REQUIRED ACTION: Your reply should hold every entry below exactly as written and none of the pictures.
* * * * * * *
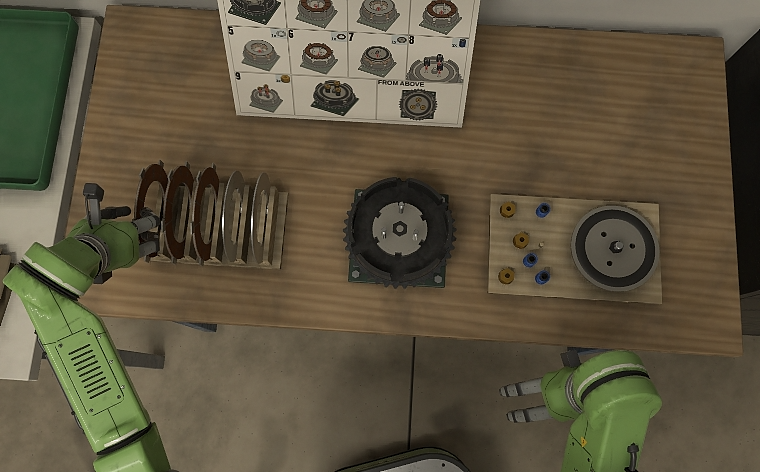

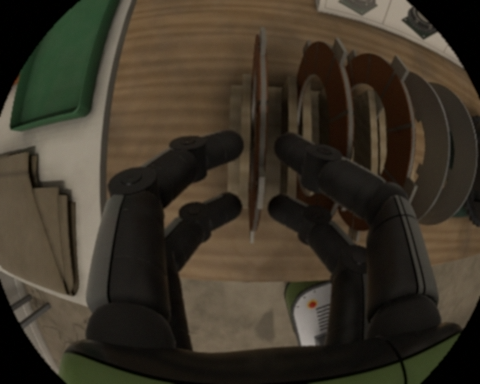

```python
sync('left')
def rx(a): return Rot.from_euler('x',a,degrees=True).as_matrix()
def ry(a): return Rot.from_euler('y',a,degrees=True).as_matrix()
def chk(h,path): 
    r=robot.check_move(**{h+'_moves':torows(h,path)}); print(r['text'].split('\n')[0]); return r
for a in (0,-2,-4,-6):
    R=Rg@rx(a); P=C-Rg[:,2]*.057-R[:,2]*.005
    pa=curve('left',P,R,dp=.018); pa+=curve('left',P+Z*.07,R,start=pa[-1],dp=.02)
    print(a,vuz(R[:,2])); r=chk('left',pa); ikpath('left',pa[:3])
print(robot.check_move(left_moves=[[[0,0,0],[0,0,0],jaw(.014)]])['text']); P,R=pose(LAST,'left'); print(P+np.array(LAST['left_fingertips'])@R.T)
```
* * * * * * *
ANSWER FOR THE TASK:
```python
sync('left')
def rx(a): return Rot.from_euler('x',a,degrees=True).as_matrix()
def ry(a): return Rot.from_euler('y',a,degrees=True).as_matrix()
def chk(h,path): 
    r=robot.check_move(**{h+'_moves':torows(h,path)}); print(r['text'].split('\n')[0]); return r
for a in (0,-2,-4,-6):
    R=Rg@rx(a); P=C-Rg[:,2]*.057-R[:,2]*.005
    pa=curve('left',P,R,dp=.018); pa+=curve('left',P+Z*.07,R,start=pa[-1],dp=.02)
    print(a,vuz(R[:,2])); r=chk('left',pa); ikpath('left',pa[:3])
print(robot.check_move(left_moves=[[[0,0,0],[0,0,0],jaw(.014)]])['text']); P,R=pose(LAST,'left'); print(P+np.array(LAST['left_fingertips'])@R.T)
```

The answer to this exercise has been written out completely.